April 14th, 2017 8:58 AM by Jackie A. Graves, President

Need to pay off that credit card debt? Or maybe massive college loans? It's easy to get lost in a sea of debt and look for the nearest available life raft. One option many people consider is borrowing against their home equity.

But if you can't make the payments, you could lose your home. Plus, if bad financial habits contributed to your debt, you could wind up digging yourself an even deeper hole. Before you start reaching for the equity in your home, ask yourself the following questions.

Is this just a quick fix for more spending?

If you've got problem debt, ask yourself if the trouble really is a lack of cash or an affinity for shopping. Before you put your home on the line by borrowing against it, make sure you know how to live within your means.

Is the borrowing really worth it?

If you're looking to borrow because you want to put money into your home, understand that most home improvements don't add a lot to a home's value. If you want to use home equity to pay for higher education or start a new business, the investment might not necessarily lead to a brighter financial future.

How should I tap my equity?

There are three ways to take advantage of your home's equity:

·         A home equity line of credit -- HELOC, for short

·         A home equity loan

·         A cash-out mortgage refinance

HELOCs tend to have variable rates that are low initially but can rise over time. Home equity loans usually have fixed rates and five- to 15-year payback periods. Cash-out refis can have variable, fixed or hybrid rates (fixed, then variable) with terms of 15 or 30 years.

How long do I want to be on the hook?

If you think it will take five years or less to pay off what you owe, a HELOC is the best bet because those are relatively cheap and easy to set up.

If you believe it will take longer, a home equity loan might be your better choice, since they have fixed rates and payments and offer longer payback periods, typically up to 15 years.

If you think you'll need even more time, cash-out refinances may offer longer payback periods and lower rates -- but they do come with closing costs, possibly totaling hundreds or thousands of dollars.

What are my other options?

Don't be too quick to tap your home equity. Instead, consider:

·         Alternative sources of cash. Is there a savings account you might tap into? Is there anything you could sell, like investments, that could cover the expenses you are looking for? Could you borrow 50% and pay the rest yourself? Maybe friends or family might be willing to lend you money.

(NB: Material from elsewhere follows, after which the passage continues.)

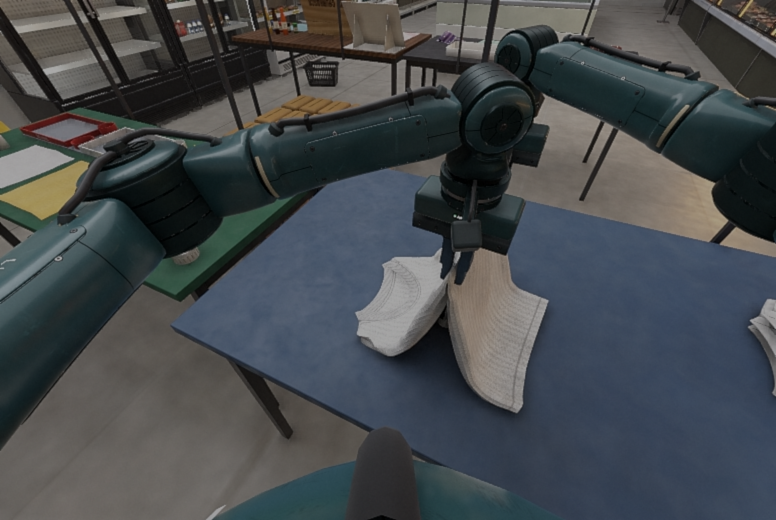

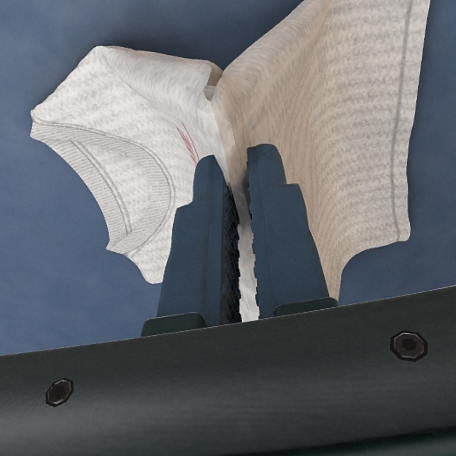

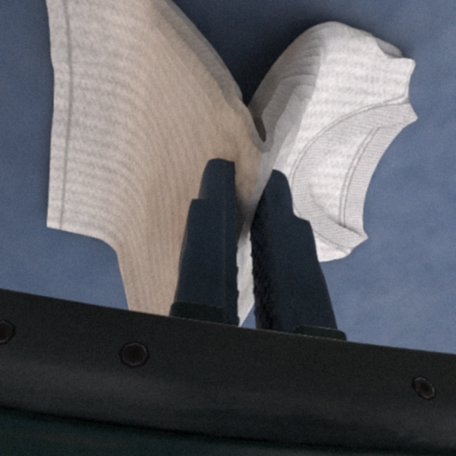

·         Credit unions and marketplace lenders offer personal loans, too, with fixed rates and payments. And there are federal government and private loans for education.

·         Borrowing against yourself. Look into taking out loans against your life insurance or retirement accounts. Make sure to do your research, though. Your life insurance and retirement accounts are at stake!

·         Not borrowing at all! Luxuries such as vacations, a high-end wedding, expensive clothes, and so on, should be paid for with money you actually have. If you think about it carefully, you'll realize that most spending doesn't justify borrowing against your home.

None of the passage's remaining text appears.